Hmmm!?! Ça qui m’a l’plusse marqué??? En t’ute varité, «Nosey Boy» : cé la gobbine de marque de «bobby pin» que la vilaine Sœur Honorine d’la Sainte Foi, ma bourreau d’maîtresse de grade 5, m’avait engravé dans l’front, en essayant d’m’enfoncer z’un kleenex sus l’fait d’la tignasse, avant d’entrer à l’église.

Crouaire que c’était la coutume catholique de c’temps-là, pour lés jeunes filles qu’avions pas d’chapeau pour s’enfoncer d’sus l’fait d’leu’ tête… À s’faire moquer d’nu z’autres itout par lés étudiants de l’école dés p’tits gars détestables!
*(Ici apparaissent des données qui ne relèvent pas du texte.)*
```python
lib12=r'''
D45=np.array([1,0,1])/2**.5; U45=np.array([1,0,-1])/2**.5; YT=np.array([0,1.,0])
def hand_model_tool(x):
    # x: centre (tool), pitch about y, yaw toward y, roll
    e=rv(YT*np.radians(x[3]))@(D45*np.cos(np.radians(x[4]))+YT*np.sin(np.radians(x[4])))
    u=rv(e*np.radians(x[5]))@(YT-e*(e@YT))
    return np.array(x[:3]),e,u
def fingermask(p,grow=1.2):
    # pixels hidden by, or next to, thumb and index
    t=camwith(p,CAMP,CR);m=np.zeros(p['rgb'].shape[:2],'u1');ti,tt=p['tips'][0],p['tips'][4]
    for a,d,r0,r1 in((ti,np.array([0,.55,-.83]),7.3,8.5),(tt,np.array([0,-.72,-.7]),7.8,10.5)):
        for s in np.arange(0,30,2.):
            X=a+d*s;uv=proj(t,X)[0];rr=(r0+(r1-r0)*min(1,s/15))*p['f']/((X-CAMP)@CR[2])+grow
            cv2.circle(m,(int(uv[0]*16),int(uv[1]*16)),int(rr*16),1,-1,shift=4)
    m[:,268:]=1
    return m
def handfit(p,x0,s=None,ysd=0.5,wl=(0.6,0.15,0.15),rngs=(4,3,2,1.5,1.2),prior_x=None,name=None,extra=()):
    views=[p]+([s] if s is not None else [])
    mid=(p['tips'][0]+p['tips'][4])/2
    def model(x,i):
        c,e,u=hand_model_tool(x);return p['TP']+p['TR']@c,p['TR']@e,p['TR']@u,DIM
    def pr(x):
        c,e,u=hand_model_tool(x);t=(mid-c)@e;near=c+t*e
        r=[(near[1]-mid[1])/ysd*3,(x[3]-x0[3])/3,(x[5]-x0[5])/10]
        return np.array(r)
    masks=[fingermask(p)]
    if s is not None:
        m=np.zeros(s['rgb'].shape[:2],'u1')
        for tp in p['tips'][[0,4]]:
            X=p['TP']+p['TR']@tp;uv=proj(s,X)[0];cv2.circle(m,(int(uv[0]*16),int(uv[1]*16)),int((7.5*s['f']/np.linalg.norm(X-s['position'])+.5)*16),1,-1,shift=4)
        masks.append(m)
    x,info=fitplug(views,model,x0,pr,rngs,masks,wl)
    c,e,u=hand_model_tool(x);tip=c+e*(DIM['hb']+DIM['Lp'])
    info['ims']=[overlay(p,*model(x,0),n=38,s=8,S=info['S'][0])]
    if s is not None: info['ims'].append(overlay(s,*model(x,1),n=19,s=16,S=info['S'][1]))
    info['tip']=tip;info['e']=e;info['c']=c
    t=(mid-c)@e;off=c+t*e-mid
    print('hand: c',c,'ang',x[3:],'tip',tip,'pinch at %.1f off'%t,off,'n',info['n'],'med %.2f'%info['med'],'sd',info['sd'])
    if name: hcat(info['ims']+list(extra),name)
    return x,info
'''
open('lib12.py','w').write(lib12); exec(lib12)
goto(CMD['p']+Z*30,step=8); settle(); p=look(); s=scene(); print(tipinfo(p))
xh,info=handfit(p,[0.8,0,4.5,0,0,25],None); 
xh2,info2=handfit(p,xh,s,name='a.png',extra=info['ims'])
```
Ou d’aouaire «d’handy», en cas d’urgence que tchequ’un arait grand besin de s’moucher «out» la morve du nez!

Bin à ct’époque-là, ma cousine naïve pis très nono de Dométhilde ne semblait pas comprendre le pourquoi d’un kleenex sus l’fait d’la tête?

J’y’ai espliqué à ma façon : <<Ej pense qu’la raison que j’devons se greyer ou porter t’un kleenex d’sus l’fait d’la tête, cé pour nous protéger dés pigeons, en sortant d’l’église. Ouaye! Juste en tout cas qu’lés pirrounnes déciderions de voulouaire v’nir s’larguer sus nu z’autres ou v’nir nous bomber (FLIC-et-FLAC) de crottes!>>

Pis pas plusse «bright», pauvre-de-pauvre de Dométhilde a cru à mon histouaire écartée. Pis cé depis c’temps-là, «unfortunately», que ma cousine a t’une peur horrible dés zézeaux; mais surtout ceusses-là de l’espèce dés pigeons.